音調はやはりというべきか、アキュフェーズのコンポーネントのそれと同傾向だ。S/Nが良く音場に清潔感が漂う。油っぽさ、コク、モワッとする湿度感といった、ある意味主観的とも言えるテイストを自身で演出しようという発想が音から感じられない。代わりに感じられるのは、自分の仕事は写真のように客観的かつ正確な再生の前提を整えることだけだという、びくとも揺るがぬ確信である。

セルビアのベーシスト、ネナド・ヴァシリッチの『Bass Room』では静けさを増した音場に彫り深く強いベースの音像が立ち現れる。かなりハイファイな録音なので、伝送性能に問題があるケーブルだと子音成分が耳に刺さりがちなのだが、客観的かつ正確な伝送に徹する「ASLC」だとまったく耳障りにはならない。

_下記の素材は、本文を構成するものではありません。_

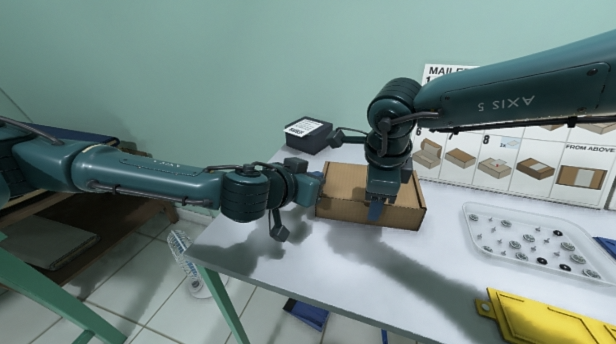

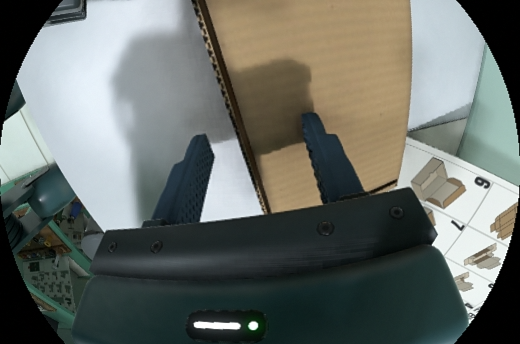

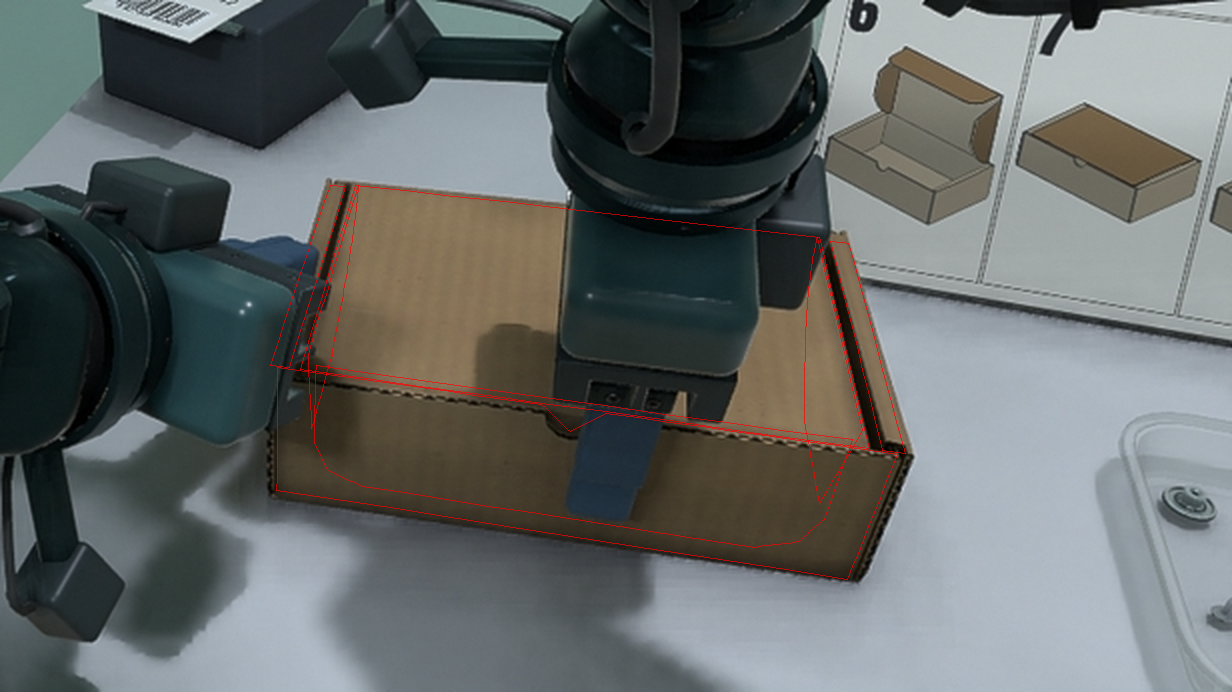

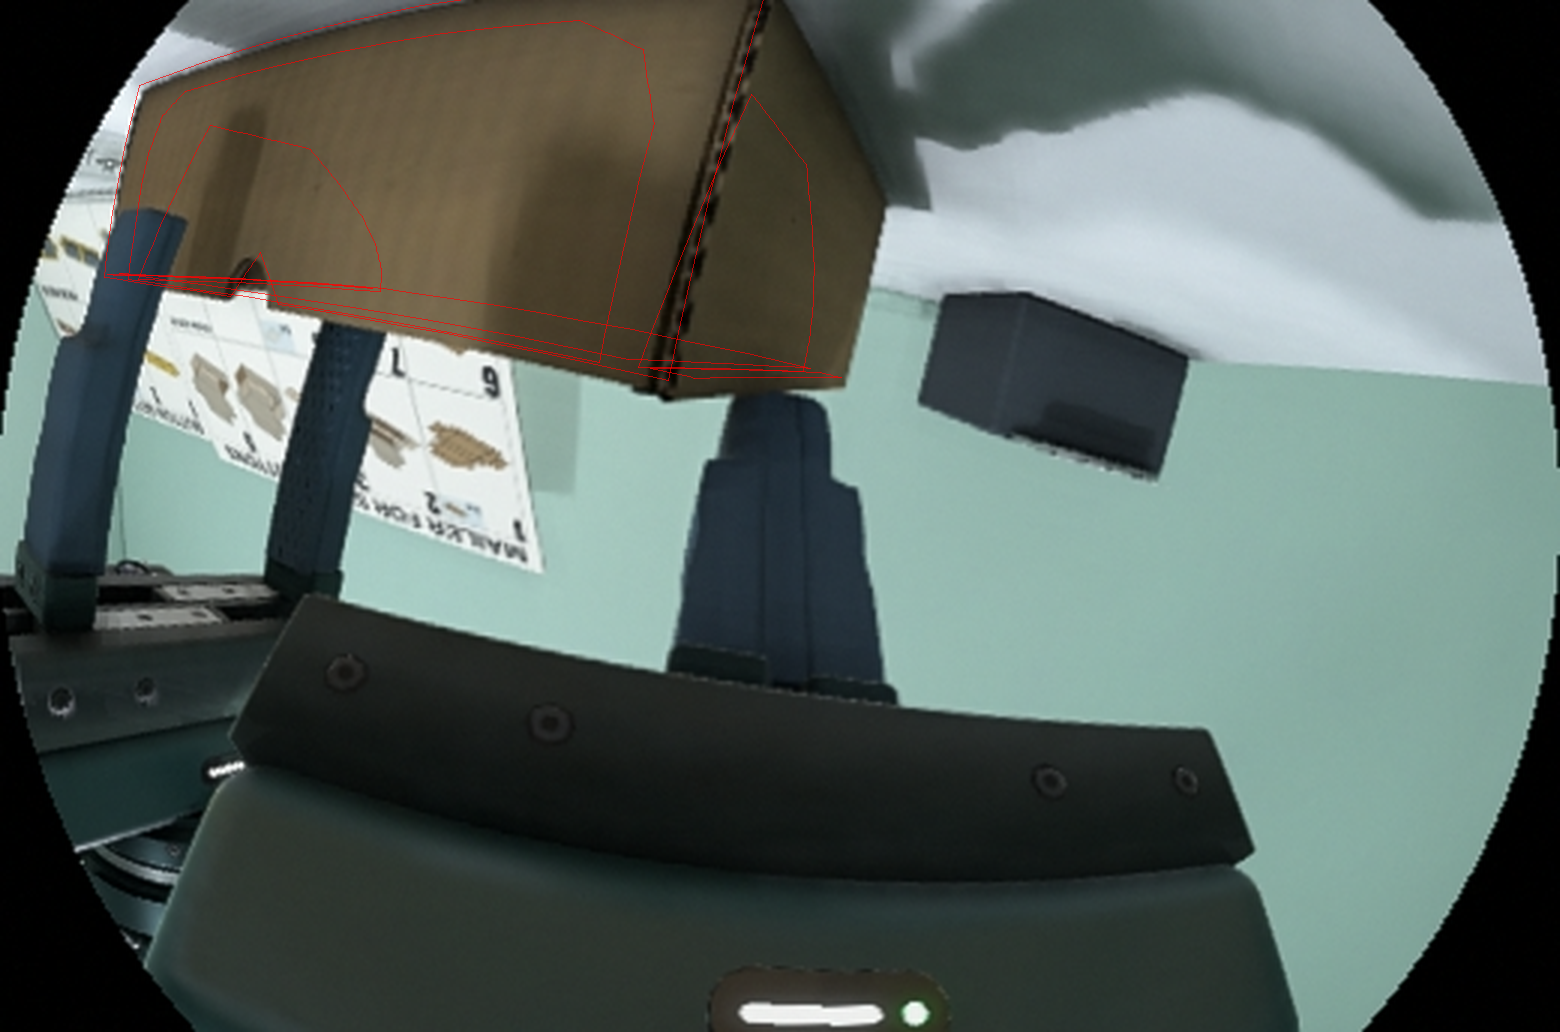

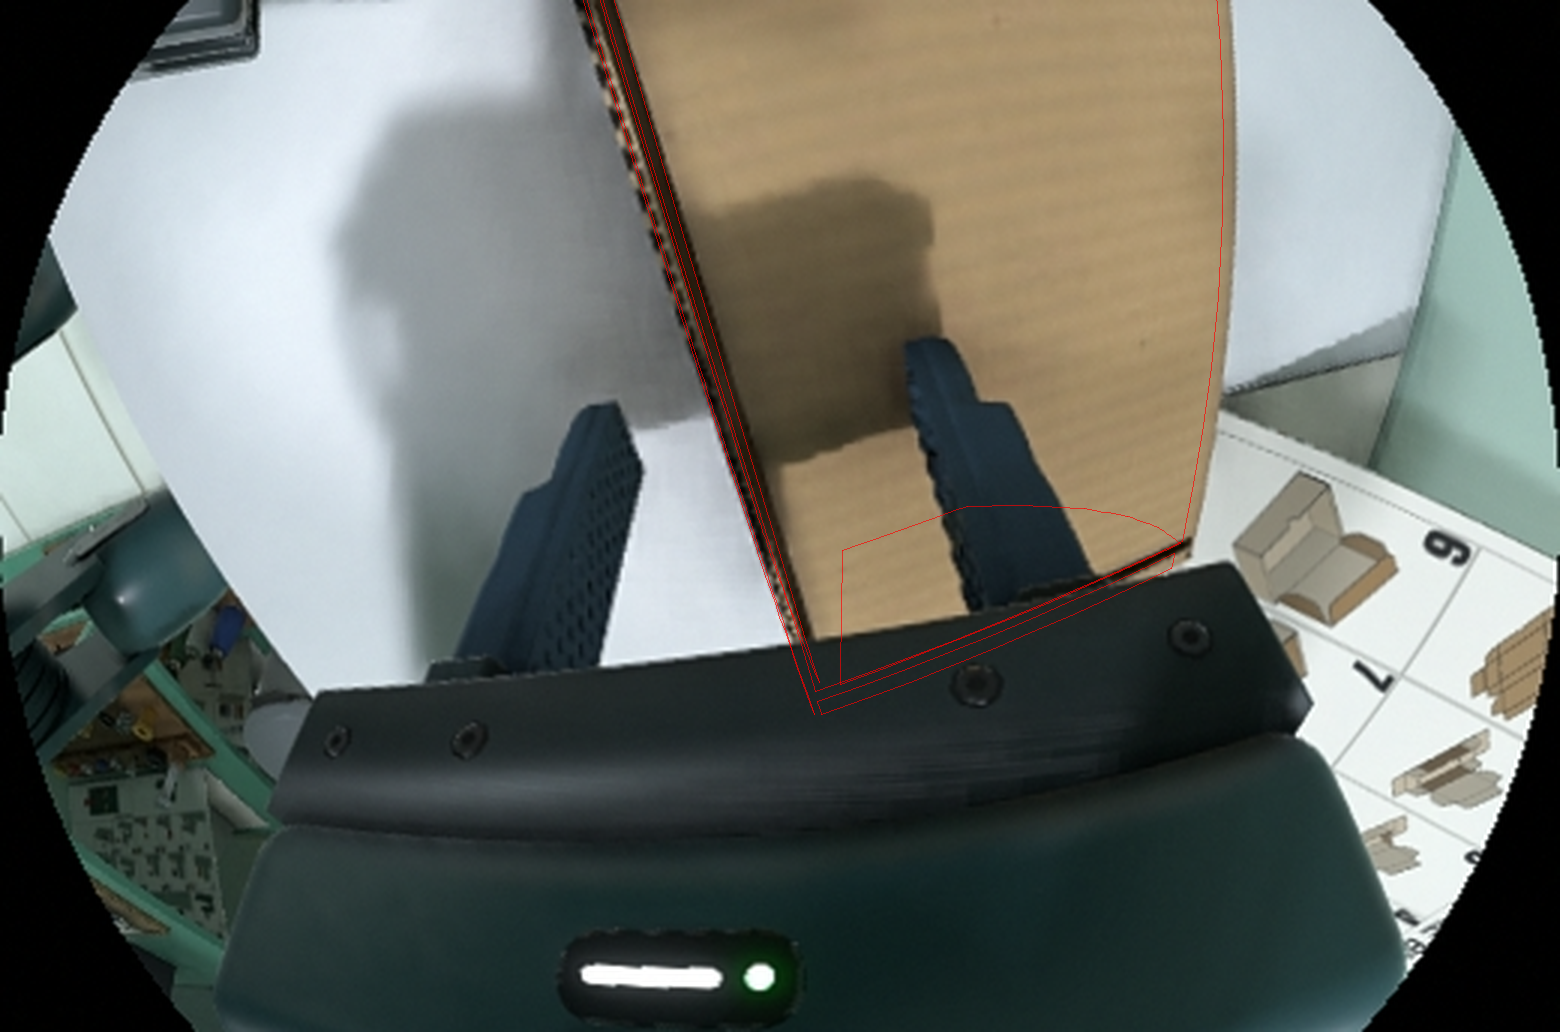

タン・ドゥン『交響曲1997「天、地、人」』でも静かな音場を背景に、同時に打ち鳴らされるたくさんの鐘の音像同士がスッキリと分離。児童合唱はノイズに汚されることなく、可憐で柔らかなテクスチャーで聴かせる。
やはりアキュフェーズのコンポーネントとの純正組み合わせがお薦めだが、他社機と組み合わせてもあまり喧嘩はしないだろう。